Is Anyone Listening?
For six years, Bush has kept his troops in line. But suddenly, the GOP is looking rebellious, disorganized—in short, a lot like the Democrats.
By Richard Wolffe and Holly Bailey
Newsweek
http://www.msnbc.msn.com/id/11903424/site/newsweek/March 27, 2006 issue - The banner hanging over President George W. Bush read united to victory. But as Republicans listened to Bush slog through his familiar pep talk at a $2,500-a-head fund-raiser last Thursday night, the party faithful knew they were anything but united. Over the last year, they ejected a majority leader, squabbled over ethics and spending, and openly criticized the president on Iraq, port security and a Supreme Court pick. If the Republican guests were hoping for a spiritual revival, they left disappointed. Bush's speech met with tepid applause, and GOP officials shuffled to the cash bar feeling deflated. "It just wasn't as celebratory as it has been," said one House aide who declined to be named when talking about a private event.
For five years nobody needed to blare the word "united" at Republicans; it was their biggest strength. The president handed his agenda to Congress and the party leaders delivered the votes. They twisted the arms of small-government conservatives to pass education reforms and Medicare drug benefits. They held their ranks together even as the Iraq occupation spiraled downward in 2004. And they picked up seats in two election cycles. But now that strategy has fallen apart. Members of Congress, tired of being taken for granted by an overbearing White House, have lost faith in the president's political touch. Social Security, Katrina, Harriet Miers, ports and, of course, Iraq have destroyed the aura of invincibility that once gave Team Bush its swagger.
The stress is starting to show. Republicans are beginning to look and sound like their own caricature of the Democrats: disorganized, off message and unsure of their identity. Fearful of defeat in November, GOP candidates are uncertain how to pull themselves together in the eight months left before the elections. The toughest question: whether to run, as they have in the past, as W Republicans, or to airbrush the president out of their campaigns. "What I've tried to tell people is that a political tsunami is gathering, and if we don't do something to stop it, we'll be in the minority a year from now," says Rep. Ray LaHood from Illinois. "But some people still don't get it."
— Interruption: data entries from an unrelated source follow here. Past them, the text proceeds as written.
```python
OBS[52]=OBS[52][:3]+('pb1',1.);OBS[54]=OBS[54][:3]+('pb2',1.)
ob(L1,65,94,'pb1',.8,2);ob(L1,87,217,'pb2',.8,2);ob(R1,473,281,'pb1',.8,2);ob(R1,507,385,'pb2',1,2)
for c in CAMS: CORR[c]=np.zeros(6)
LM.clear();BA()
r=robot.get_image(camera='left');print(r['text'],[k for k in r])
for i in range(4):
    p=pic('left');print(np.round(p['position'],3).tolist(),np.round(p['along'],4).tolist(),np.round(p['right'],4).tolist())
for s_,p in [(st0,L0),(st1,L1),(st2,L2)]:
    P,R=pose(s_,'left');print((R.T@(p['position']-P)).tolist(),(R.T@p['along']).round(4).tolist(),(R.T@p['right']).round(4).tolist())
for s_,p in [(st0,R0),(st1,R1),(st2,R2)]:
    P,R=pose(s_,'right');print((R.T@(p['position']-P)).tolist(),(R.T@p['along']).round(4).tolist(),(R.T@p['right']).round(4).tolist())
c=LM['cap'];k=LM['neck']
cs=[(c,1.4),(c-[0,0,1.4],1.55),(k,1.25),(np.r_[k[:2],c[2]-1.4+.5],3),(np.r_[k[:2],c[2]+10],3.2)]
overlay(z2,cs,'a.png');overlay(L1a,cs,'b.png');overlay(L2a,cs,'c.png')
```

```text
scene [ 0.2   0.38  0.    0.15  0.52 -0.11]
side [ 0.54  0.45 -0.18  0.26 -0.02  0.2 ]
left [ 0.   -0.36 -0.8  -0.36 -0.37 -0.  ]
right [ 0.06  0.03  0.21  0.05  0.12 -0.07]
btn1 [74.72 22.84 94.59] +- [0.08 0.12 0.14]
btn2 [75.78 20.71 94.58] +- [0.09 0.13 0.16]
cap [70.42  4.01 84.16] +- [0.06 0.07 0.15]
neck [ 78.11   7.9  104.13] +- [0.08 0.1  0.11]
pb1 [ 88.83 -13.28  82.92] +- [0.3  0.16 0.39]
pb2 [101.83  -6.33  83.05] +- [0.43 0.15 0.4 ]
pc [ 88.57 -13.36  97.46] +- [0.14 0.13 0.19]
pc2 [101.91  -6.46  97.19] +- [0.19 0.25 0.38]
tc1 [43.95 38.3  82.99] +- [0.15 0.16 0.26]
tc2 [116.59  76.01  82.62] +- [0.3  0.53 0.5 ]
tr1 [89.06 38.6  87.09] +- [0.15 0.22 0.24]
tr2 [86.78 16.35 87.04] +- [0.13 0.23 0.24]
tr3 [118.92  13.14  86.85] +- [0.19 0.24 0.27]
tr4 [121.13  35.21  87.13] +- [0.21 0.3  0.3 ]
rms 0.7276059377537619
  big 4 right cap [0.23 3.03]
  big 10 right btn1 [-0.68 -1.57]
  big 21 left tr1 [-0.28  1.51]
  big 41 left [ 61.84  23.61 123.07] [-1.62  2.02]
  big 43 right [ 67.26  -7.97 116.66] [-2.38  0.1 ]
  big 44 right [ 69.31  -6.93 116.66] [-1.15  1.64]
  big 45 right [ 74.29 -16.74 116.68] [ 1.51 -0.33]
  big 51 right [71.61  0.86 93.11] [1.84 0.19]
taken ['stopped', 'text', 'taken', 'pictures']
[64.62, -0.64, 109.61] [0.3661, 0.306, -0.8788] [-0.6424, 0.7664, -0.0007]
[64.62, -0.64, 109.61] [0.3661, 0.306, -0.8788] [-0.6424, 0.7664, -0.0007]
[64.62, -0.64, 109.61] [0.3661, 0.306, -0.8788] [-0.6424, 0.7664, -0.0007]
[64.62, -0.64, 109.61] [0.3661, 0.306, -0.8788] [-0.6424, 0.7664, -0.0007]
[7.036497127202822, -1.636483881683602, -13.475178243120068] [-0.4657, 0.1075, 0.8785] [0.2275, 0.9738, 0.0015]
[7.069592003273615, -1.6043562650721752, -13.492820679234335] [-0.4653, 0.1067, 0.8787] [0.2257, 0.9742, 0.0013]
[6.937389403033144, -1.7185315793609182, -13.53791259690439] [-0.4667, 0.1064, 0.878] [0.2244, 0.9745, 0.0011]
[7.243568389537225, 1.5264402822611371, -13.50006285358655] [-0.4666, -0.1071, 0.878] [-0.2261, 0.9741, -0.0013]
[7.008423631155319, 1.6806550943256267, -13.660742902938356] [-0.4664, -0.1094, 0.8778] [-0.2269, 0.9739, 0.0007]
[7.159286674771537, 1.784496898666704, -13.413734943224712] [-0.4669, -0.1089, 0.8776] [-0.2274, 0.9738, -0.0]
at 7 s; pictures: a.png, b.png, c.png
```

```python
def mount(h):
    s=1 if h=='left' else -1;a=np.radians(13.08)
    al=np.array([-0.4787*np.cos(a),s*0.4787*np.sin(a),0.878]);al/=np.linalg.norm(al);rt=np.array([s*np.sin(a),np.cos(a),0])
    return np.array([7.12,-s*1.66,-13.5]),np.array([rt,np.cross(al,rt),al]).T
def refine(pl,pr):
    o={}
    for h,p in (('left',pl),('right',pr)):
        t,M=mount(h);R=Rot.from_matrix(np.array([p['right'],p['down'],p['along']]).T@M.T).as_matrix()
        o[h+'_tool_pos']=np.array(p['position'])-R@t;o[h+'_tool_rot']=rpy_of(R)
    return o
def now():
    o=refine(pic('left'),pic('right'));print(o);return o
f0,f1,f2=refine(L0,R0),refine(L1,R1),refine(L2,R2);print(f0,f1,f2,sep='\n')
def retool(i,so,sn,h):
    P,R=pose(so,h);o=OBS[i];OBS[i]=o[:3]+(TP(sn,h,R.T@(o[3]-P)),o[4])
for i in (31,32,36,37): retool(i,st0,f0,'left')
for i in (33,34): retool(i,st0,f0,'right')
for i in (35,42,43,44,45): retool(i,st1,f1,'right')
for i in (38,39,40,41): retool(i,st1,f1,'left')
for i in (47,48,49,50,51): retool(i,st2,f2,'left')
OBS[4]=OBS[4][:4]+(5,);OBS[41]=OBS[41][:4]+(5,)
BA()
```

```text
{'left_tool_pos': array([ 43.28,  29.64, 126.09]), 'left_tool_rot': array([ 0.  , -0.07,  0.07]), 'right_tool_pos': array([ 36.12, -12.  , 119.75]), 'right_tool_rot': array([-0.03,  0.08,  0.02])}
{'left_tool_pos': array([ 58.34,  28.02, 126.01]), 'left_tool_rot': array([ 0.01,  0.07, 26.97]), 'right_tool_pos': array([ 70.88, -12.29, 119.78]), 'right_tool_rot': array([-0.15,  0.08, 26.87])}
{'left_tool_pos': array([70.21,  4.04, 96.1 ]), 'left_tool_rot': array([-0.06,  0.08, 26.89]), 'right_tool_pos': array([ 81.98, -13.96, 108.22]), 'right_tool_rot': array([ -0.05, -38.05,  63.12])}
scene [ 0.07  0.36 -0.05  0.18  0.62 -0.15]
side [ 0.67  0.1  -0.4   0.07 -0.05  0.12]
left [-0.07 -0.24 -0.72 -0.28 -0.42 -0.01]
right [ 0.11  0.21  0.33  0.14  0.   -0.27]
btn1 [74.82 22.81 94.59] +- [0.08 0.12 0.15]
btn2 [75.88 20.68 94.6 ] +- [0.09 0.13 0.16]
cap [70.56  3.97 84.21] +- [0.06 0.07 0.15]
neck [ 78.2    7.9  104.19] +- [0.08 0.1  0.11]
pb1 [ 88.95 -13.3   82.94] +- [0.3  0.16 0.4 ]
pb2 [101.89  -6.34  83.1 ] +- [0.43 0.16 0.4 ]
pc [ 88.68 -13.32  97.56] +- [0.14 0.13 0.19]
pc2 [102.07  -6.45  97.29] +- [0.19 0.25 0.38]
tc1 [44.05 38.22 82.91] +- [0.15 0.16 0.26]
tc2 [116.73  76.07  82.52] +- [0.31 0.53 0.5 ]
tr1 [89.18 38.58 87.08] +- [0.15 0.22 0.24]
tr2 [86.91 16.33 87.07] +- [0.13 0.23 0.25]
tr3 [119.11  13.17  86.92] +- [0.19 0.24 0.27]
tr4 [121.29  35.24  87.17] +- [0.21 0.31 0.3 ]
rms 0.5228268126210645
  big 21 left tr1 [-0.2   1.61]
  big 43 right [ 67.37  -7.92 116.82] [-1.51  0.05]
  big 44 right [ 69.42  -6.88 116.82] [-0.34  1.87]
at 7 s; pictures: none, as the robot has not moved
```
The president won't have an easy time persuading wobbly Republicans to stick with him. Bush recorded his lowest approval rating in the NEWSWEEK Poll, with 36 percent; congressional Republicans trailed Democrats by 11 points (39 to 50 percent). Second-term presidents often suffer a six-year slump, losing seats for their party at this point in their tenure. But Reagan, Johnson and Eisenhower—who all watched their parties crater in their sixth year—enjoyed approval ratings in the high 50s or low 60s, according to Gallup. Bush has actually been lucky in one respect. He held his party together longer than most two-term presidents. Johnson kept control for just eight months until he suffered defeat on the parochial issue of home rule for the District of Columbia in 1965, when Democrats took him on—and won. "They saw they could vote against the president and wake up alive the next day," says presidential historian Michael Beschloss.